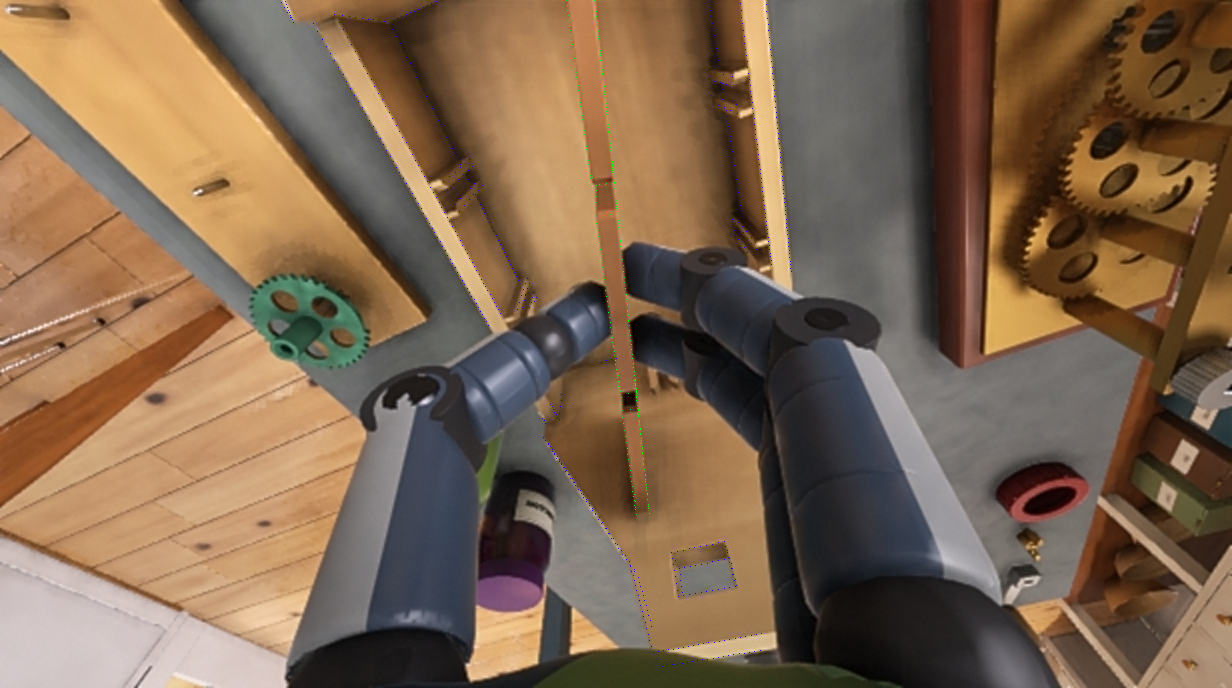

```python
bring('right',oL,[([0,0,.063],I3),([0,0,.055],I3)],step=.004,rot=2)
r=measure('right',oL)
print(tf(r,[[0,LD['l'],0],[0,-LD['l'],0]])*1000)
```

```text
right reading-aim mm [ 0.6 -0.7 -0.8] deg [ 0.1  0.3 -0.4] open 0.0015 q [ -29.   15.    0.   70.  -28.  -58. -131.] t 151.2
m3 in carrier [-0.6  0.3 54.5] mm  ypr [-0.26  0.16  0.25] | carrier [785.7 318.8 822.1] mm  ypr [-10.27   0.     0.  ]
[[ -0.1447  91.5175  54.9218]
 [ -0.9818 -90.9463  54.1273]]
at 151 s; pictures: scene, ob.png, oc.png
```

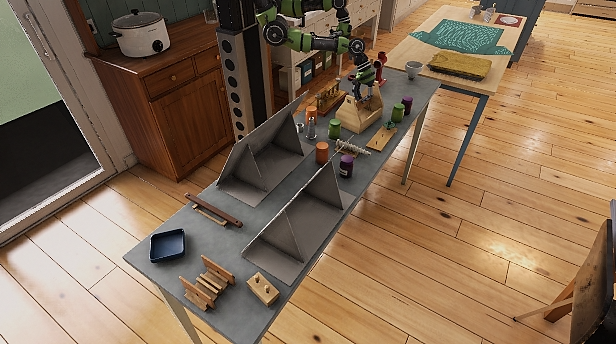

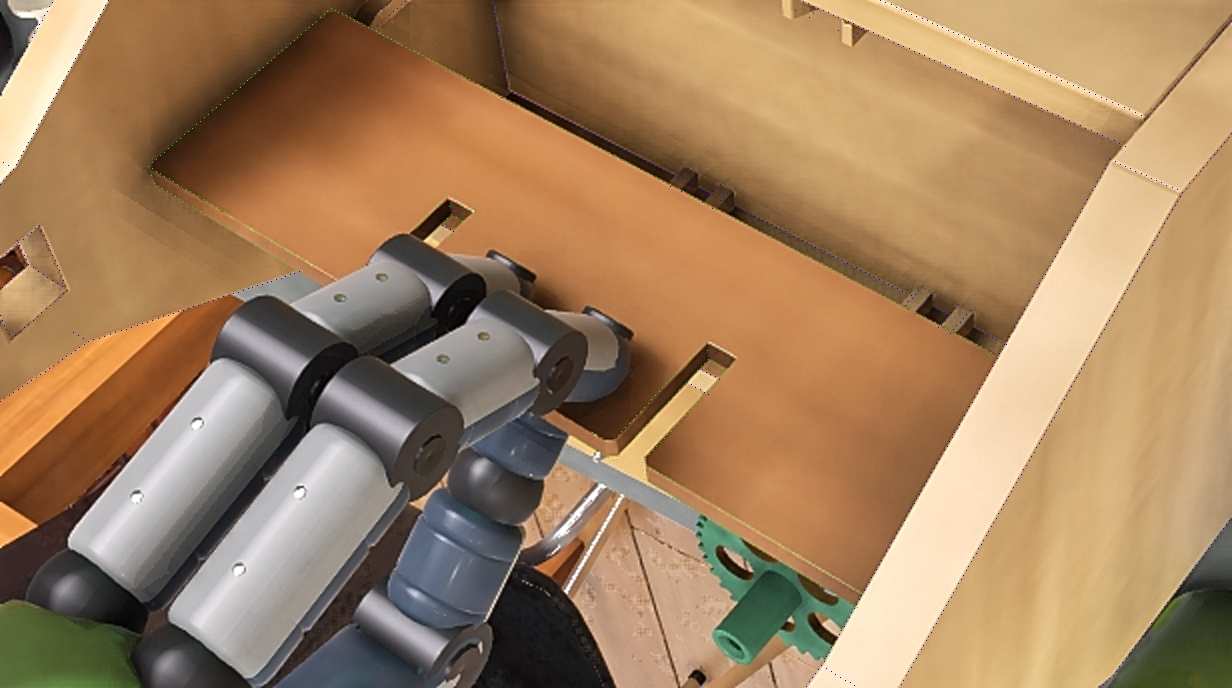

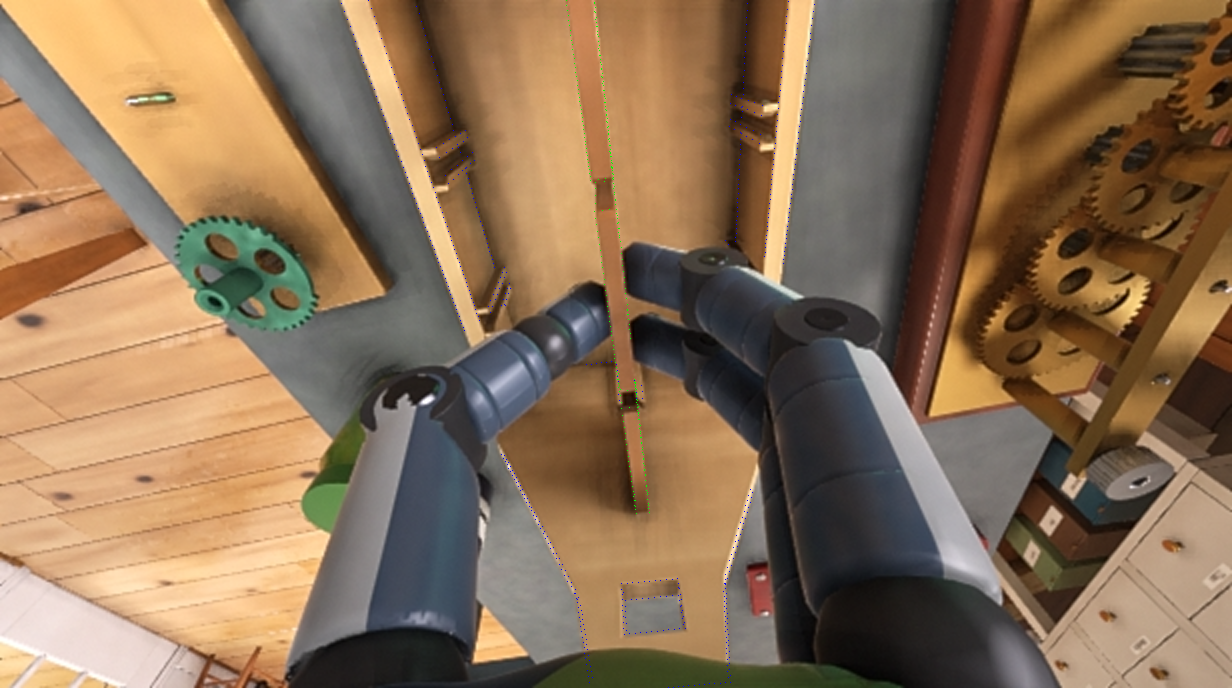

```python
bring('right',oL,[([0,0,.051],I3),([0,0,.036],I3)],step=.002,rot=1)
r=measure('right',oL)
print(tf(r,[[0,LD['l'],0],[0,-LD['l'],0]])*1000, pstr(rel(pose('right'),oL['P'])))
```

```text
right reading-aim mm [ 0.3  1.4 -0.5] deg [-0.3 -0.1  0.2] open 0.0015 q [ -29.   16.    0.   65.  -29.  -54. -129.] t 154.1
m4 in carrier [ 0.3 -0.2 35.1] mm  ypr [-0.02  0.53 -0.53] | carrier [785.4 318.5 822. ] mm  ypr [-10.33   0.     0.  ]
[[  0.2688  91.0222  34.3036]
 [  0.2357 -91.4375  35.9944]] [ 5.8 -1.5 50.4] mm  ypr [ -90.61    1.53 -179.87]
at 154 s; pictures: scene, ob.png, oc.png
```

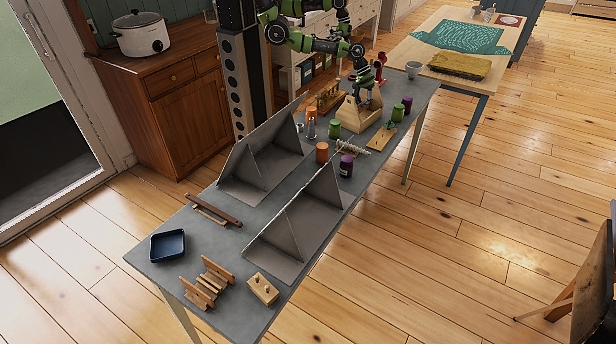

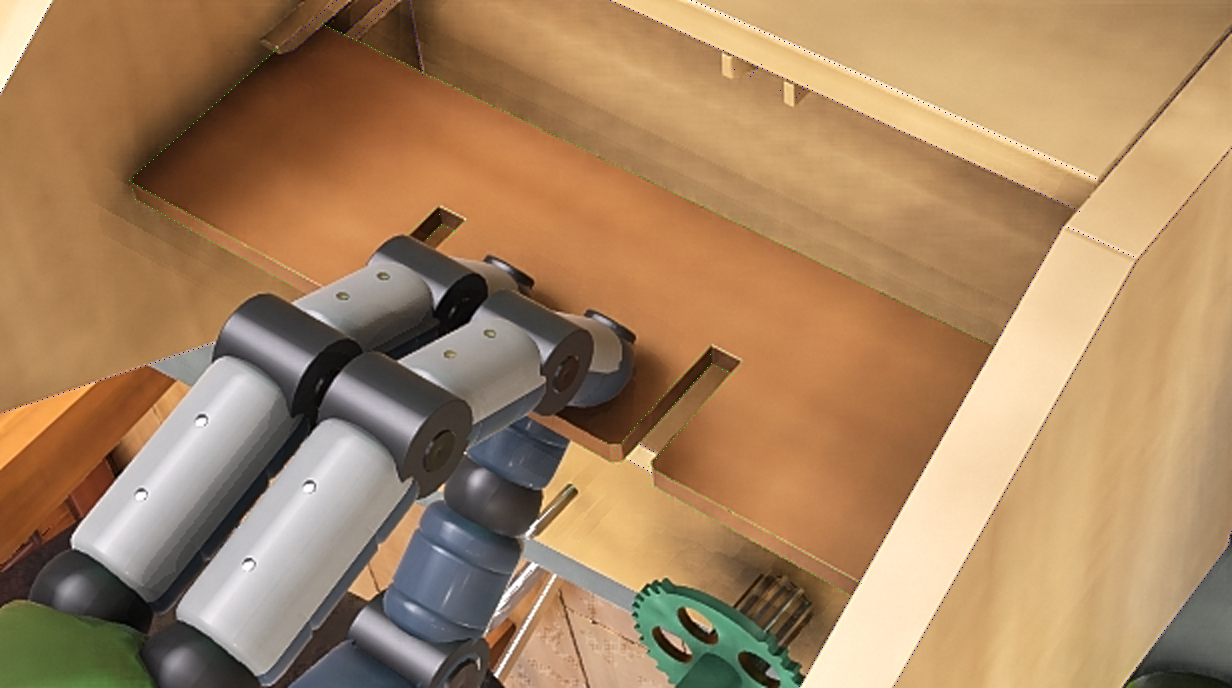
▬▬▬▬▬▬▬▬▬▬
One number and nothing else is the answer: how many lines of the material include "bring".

2